Prediction: This Warren Buffett Stock Will Outperform the Market Through 2030
It may not be the growth stock it once was, but there’s still has plenty of fuel left in the tank.
What is Warren Buffett’s favorite stock? Other than the company he chairs, Apple (AAPL -1.41%) may well be at the top of that list. The iPhone maker has been one of Buffett’s largest holdings for years, even as he has decreased his stake in the tech company over the past 12 months.
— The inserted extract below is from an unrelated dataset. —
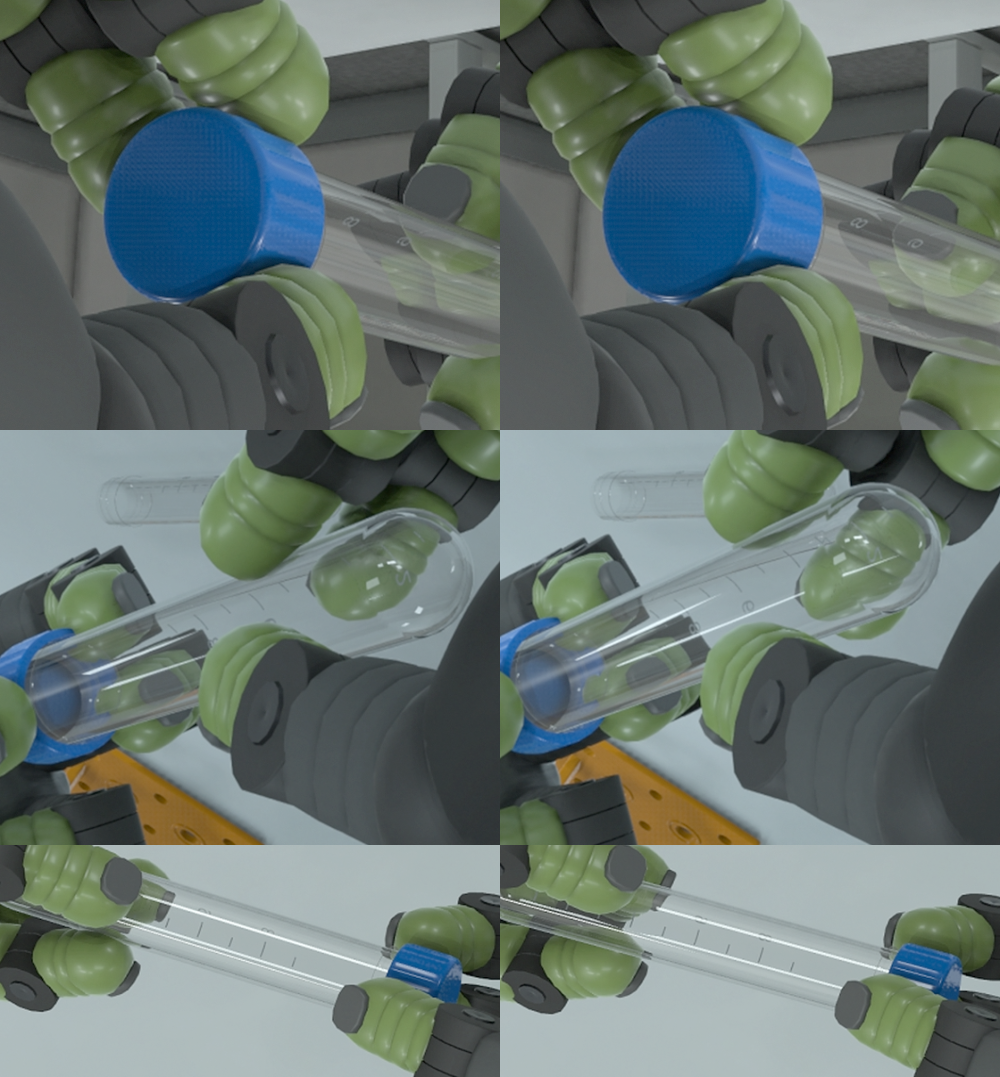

Regardless, Apple remains a top stock to buy, and thanks to ongoing development and progress, the company could deliver market-beating returns through the end of the decade. Let’s find out why.
Apple’s artificial intelligence (AI) play
The latest iteration of Apple’s famous device, the iPhone 16, came out earlier this year. The iPhone no longer generates the buzz it once did, but the company is counting on a suite of artificial intelligence (AI) features the iPhone 16 comes with to raise consumers’ interest.
None of Apple’s AI features are particularly new. They include generative AI-assisted writing, editing, and summarization tools; ChatGPT integrated with Siri; the ability to create images; and more, all of which many other companies offer in some capacity.
However, few companies have the kind of ecosystem and consumer loyalty that Apple has. Its integration of nifty AI tools into its most popular device (and others) at a time when people are generally excited about what the technology can do could lead to a robust renewal cycle, resulting in solid revenue growth.
Apple is just getting started, too. During the company’s fourth-quarter earnings conference call, CEO Tim Cook said: “This is just the beginning of what we believe generative AI can do, and I couldn’t be more excited for what’s to come.”
Some investors and analysts were unhappy with Apple because they thought it was trailing its tech industry peers in using AI. Apple, though, does not necessarily seek to be first to market. The iPhone was not the first portable phone or even smartphone, nor were its AirPods the first headphones. They were just significant improvements over the then-available options.
While it’s not known what Apple will do next in AI, but clearly, the company has big plans in that department. It could provide a significant tailwind for Apple in the coming years, especially as it has plenty of money to invest.
Apple ended its latest period, the fourth quarter of its fiscal year 2024, with $108.81 billion in free cash flow, a slight increase compared to the year-ago period.
Services will play a role, too
In Apple’s fourth quarter (ended Sept. 28), the company reported revenue of $94.9 billion, an increase of 6% year over year. Apple’s services segment continues to grow faster than the rest of the business, with services sales coming in at about $25 billion, 12% higher than the year-ago period. According to management, Apple’s number of active devices reached a new all-time high, although it did not give an exact number. But it’s believed to be well over 2 billion.
Apple’s massive ecosystem is a major strength. It now boasts more than 1 billion subscriptions across its range of services.
True, this segment still makes up a relatively small part of the company’s revenue, but it has been growing faster than the rest of its business for some time. And as its ecosystem continues to grow, Apple’s product offerings and subscriptions will, too. That will add more fuel to the company’s growth engine through 2030, and likely well beyond that.
Don’t forget the dividend
Apple’s total returns — including dividends reinvested — have outpaced the broader market in the past five years.
Apple’s dividend program is most certainly one reason why Warren Buffett — who famously loves dividends — thinks so highly of the stock. Apple’s forward yield of 0.44% isn’t impressive. The average for the S&P 500 (^GSPC -1.32%) is 1.32%.
However, the company’s solid business, incredible ability to generate cash flow, and extremely conservative cash payout ratio of just 14% means Apple is a good dividend growth stock. That, combined with Apple’s financial results, could lead to superior returns through 2030.